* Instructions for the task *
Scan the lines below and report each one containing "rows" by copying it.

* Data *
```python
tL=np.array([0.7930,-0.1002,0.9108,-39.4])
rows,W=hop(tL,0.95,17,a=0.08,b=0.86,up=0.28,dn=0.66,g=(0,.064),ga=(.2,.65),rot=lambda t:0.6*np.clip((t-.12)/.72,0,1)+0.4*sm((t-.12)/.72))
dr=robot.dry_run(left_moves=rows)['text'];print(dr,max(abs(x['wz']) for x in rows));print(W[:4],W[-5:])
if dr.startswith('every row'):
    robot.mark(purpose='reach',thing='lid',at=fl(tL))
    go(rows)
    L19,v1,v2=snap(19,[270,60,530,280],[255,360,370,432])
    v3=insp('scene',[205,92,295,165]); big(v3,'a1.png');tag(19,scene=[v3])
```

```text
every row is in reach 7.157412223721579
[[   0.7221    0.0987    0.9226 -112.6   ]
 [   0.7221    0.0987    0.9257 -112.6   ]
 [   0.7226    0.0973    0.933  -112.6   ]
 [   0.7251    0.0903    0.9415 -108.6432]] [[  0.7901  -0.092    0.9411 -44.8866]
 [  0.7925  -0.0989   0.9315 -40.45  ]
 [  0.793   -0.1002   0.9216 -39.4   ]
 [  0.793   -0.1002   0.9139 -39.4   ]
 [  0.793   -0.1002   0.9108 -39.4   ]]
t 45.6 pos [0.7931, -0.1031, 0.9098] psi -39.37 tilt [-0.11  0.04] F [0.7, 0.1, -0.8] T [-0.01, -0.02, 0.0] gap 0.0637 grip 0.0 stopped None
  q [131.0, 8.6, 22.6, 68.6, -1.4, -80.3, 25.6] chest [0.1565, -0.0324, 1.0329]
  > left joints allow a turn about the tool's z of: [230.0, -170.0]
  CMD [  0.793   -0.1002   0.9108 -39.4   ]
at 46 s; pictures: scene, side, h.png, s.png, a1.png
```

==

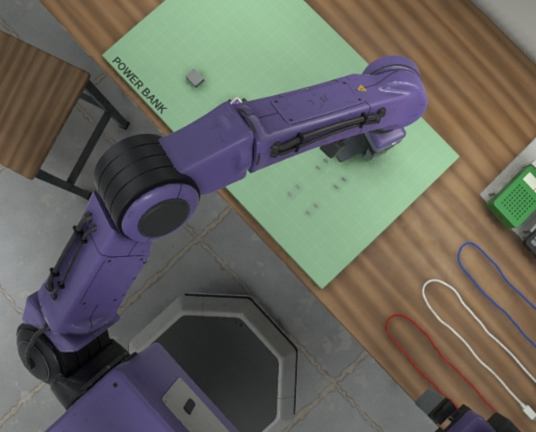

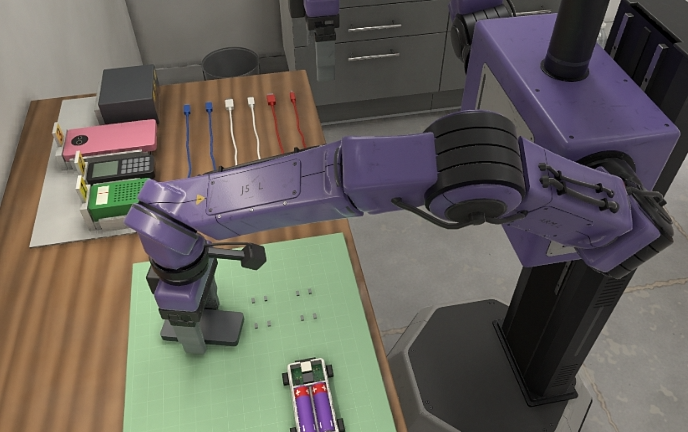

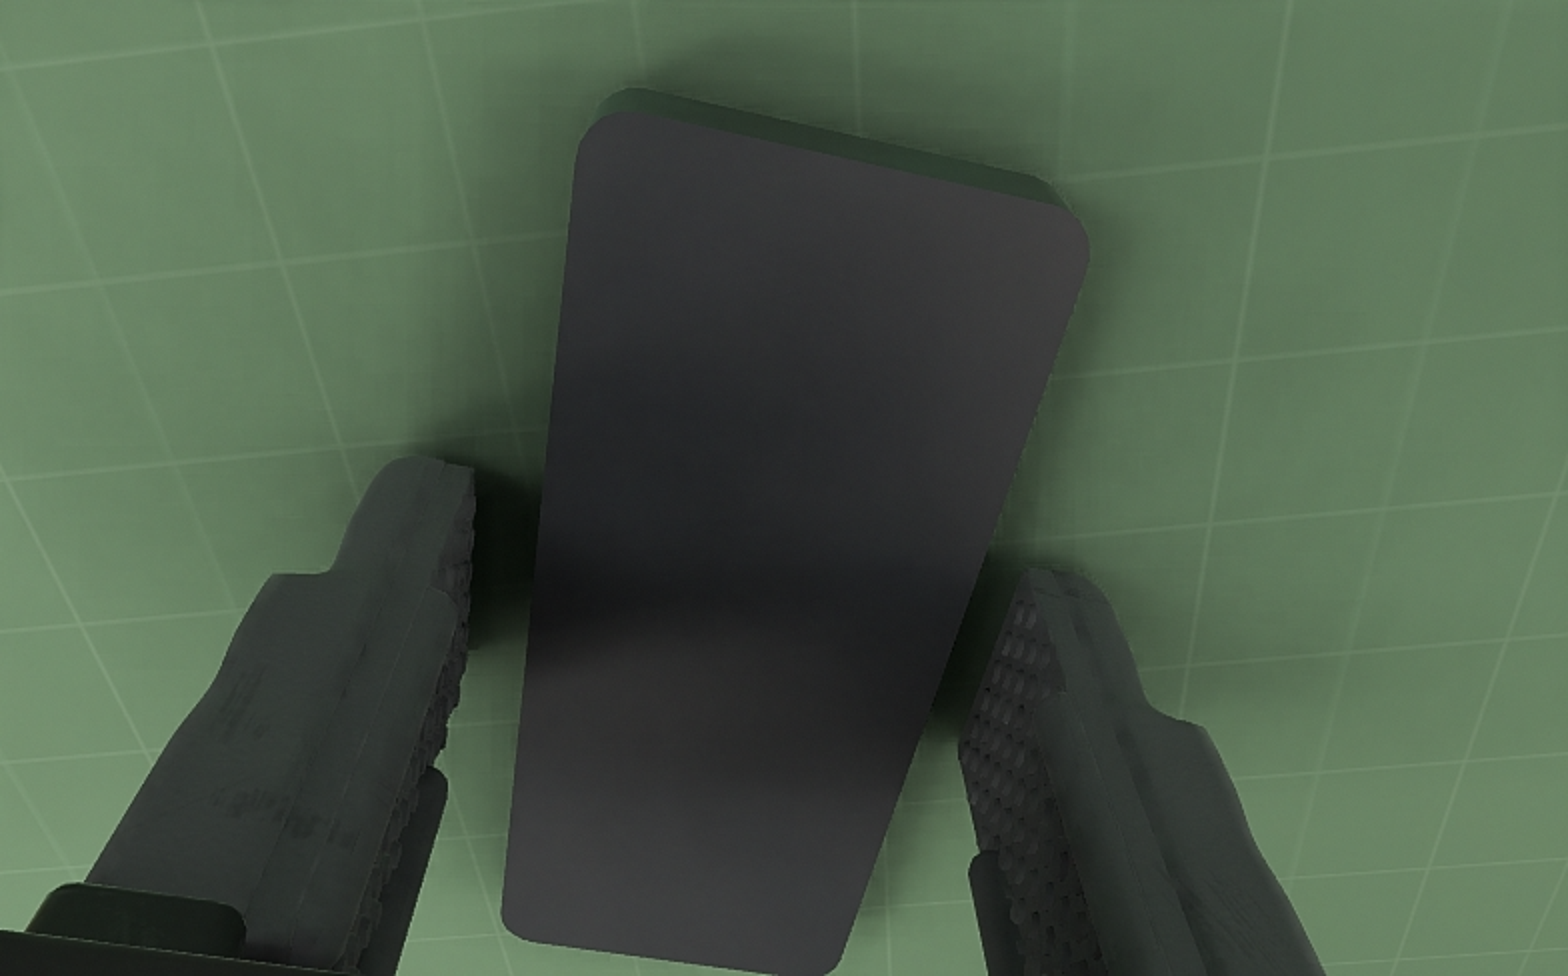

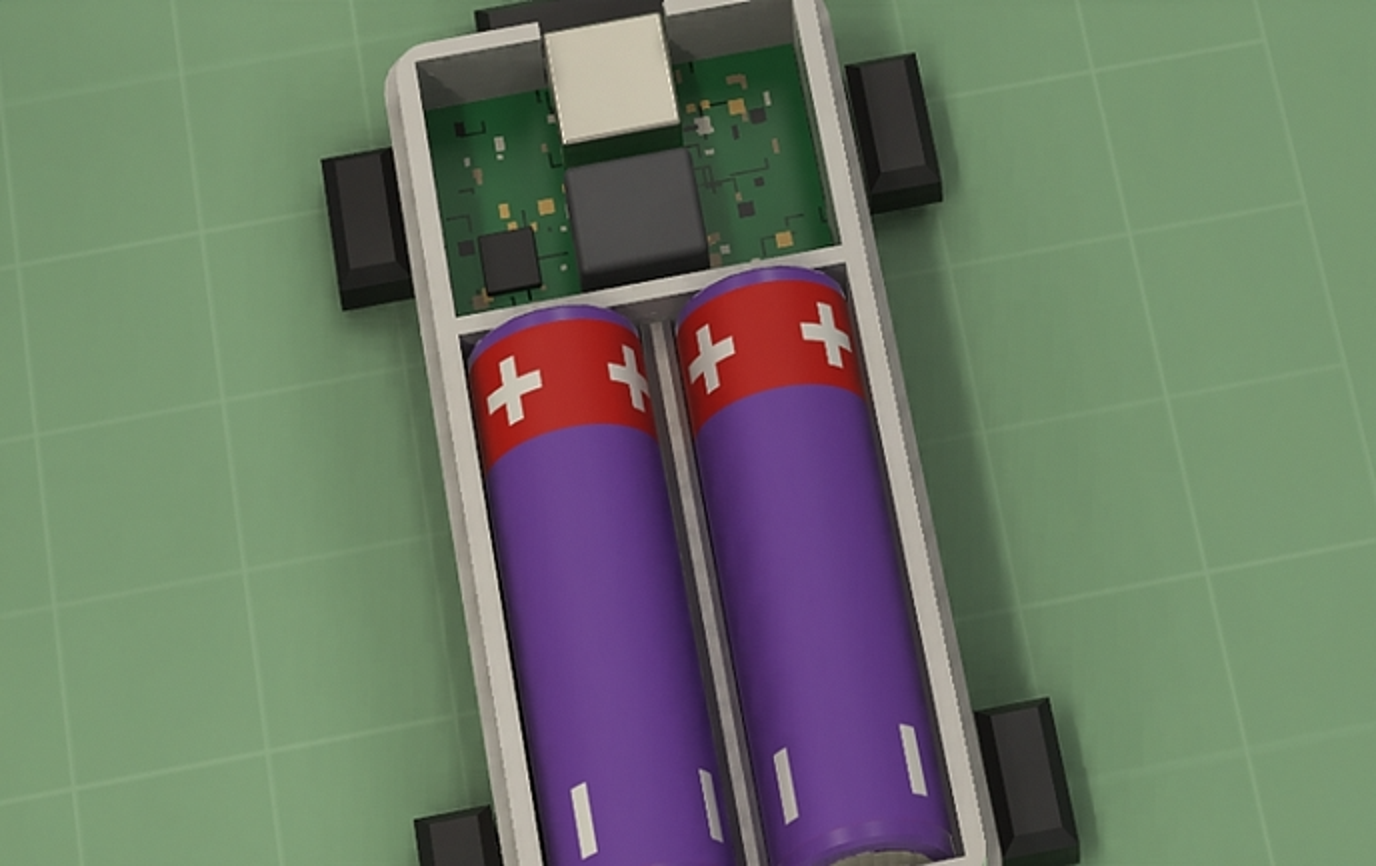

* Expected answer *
rows,W=hop(tL,0.95,17,a=0.08,b=0.86,up=0.28,dn=0.66,g=(0,.064),ga=(.2,.65),rot=lambda t:0.6*np.clip((t-.12)/.72,0,1)+0.4*sm((t-.12)/.72))
dr=robot.dry_run(left_moves=rows)['text'];print(dr,max(abs(x['wz']) for x in rows));print(W[:4],W[-5:])
    go(rows)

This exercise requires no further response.